However, the media landscape has not changed considerably: some plurality of news sources still exists, but not all of them are easily available. State-owned TV channels remained the primary source of news. In a December 2007 independent opinion poll, 67.4 percent said they were watching Belarusian state TV channels every day or at least several times a week. In comparison, 26.8 percent said they were reading local newspapers (unspecified whether state-owned or independent), 21.2 percent—Sovietskaya Byelorussia (country’s biggest daily published by Lukashenka administration) and 16.7 percent—Komsomolskaya Pravda v Byelorussii (a popular tabloid, Russian-owned, with a Belarusian insert). “Easily available news sources are absolutely monopolized by the government and you can’t say they are giving a full and objective picture to the public,” a panelist commented.
Not surprisingly, those living in bigger cities and people with higher incomes have better access to alternative news sources, like cable TV, the Internet and satellite TV and radio.

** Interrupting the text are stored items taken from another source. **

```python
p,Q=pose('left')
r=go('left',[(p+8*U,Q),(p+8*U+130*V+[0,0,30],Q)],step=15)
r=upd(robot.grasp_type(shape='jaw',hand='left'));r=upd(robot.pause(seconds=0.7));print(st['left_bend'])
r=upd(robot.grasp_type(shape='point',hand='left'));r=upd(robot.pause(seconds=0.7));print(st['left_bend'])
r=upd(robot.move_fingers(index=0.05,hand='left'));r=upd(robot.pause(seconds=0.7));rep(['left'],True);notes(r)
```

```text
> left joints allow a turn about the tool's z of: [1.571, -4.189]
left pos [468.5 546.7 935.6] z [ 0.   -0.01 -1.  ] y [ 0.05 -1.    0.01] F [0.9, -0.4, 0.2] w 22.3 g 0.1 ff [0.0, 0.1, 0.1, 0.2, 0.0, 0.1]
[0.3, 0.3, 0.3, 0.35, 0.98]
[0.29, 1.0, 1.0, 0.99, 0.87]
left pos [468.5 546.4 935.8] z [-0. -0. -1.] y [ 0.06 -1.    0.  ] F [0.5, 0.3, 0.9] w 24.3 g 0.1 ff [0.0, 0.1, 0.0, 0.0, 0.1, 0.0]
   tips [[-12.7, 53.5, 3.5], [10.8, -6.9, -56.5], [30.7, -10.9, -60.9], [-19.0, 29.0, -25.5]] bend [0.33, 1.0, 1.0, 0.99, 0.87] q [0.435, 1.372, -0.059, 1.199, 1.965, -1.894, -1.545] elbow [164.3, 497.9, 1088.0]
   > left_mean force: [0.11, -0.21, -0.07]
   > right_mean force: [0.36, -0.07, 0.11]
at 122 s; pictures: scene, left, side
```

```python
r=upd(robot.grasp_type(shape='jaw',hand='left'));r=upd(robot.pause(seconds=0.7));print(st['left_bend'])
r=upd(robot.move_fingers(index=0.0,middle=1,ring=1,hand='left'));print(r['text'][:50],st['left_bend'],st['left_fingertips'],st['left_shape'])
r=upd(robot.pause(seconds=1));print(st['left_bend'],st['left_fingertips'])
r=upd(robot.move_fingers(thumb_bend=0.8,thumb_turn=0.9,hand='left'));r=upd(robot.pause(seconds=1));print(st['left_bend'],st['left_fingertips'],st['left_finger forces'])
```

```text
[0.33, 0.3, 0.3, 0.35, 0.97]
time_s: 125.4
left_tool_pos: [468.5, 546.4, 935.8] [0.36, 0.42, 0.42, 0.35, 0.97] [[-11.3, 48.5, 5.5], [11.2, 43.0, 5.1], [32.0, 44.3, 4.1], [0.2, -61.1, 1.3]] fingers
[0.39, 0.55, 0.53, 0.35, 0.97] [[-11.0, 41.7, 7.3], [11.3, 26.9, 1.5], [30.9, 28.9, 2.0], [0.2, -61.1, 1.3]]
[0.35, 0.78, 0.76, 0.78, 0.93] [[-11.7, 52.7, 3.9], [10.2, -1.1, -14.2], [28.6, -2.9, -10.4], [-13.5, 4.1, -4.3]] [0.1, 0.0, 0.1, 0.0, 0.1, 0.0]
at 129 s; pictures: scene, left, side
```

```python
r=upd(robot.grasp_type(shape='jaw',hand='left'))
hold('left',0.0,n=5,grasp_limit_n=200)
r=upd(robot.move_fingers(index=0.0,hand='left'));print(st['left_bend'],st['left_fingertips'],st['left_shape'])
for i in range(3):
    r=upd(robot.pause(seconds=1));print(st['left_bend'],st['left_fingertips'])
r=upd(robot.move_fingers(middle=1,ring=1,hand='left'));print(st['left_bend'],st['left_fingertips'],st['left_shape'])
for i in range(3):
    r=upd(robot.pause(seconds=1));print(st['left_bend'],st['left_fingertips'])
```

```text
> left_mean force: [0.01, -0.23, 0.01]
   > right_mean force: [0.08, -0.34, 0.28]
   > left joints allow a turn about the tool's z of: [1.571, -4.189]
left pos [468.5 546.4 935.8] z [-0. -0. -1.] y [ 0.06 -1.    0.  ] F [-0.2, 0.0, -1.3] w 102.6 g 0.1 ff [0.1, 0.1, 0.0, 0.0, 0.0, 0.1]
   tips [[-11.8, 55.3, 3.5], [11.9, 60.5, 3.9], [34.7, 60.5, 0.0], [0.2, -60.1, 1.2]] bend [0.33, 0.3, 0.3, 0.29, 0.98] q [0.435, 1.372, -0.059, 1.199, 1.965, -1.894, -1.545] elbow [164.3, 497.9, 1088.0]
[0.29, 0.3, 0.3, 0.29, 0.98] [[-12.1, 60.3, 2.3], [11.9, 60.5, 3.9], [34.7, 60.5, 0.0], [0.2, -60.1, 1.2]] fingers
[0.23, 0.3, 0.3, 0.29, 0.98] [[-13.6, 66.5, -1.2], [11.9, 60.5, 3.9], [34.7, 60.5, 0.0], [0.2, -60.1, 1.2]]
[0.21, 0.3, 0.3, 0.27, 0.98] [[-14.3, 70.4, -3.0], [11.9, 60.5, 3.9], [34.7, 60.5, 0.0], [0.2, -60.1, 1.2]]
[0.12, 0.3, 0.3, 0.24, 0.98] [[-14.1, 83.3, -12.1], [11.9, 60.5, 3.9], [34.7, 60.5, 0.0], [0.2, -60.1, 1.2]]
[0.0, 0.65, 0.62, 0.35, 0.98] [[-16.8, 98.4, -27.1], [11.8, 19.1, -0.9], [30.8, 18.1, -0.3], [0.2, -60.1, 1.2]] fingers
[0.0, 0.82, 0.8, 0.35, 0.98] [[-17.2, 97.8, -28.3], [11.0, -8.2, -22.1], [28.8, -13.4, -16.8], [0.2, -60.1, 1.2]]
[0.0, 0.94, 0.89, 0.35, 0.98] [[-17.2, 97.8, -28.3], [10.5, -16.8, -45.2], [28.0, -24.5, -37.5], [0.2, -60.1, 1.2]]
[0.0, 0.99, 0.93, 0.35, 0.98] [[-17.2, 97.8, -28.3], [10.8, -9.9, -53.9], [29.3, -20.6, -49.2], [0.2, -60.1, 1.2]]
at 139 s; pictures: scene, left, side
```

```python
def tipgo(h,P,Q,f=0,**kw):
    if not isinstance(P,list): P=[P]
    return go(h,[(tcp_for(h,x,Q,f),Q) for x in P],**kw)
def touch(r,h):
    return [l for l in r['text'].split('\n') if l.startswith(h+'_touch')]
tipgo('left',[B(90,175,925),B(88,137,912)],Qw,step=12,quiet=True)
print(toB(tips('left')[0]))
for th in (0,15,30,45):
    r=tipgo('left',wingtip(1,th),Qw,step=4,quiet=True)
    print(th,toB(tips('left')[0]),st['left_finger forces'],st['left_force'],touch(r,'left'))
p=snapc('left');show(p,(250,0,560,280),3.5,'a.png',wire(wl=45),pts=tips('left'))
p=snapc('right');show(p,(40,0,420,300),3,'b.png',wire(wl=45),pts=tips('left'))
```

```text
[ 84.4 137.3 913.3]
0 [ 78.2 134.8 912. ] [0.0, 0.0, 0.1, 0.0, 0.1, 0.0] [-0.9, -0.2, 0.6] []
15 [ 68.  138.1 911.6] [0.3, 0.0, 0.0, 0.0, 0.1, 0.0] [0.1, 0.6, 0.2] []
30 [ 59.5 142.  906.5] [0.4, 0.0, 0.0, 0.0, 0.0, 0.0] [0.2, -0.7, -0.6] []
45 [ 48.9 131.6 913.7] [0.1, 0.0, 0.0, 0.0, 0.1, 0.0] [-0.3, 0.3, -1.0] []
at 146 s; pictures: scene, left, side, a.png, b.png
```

In rural areas people usually have access to state TV (commonly two channels), state radio (via a cable radio network reaching 3 million households) and one or two state-owned newspapers.
According to the same opinion poll, 30 percent of those aged 18 or older said they were watching cable TV every day and 12.8 percent—several times a week. For satellite TV figures are 9.8 percent and 5.6 percent respectively. Newspapers are affordable to many—only 8.9 percent said they were not reading them—yet these are being purchased for TV listings mostly. Since independent press is by and large banned from state distribution networks, fewer people are willing to make the extra effort to buy them from a street seller or subscribe to them. The latter alternative is even more complicated and time consuming, as a contract is to be made, then paid in a bank with the receipt to be sent to the publisher, etc. Moreover, some are afraid to subscribe to the independent press— labeled “opposition”—for fear of reprisals.
One of the panelists spoke of the digital gap between urban and rural areas. Although state-owned telecom monopoly Beltelecom is offering broadband even in smaller towns, fees remained high and there was hardly any demand.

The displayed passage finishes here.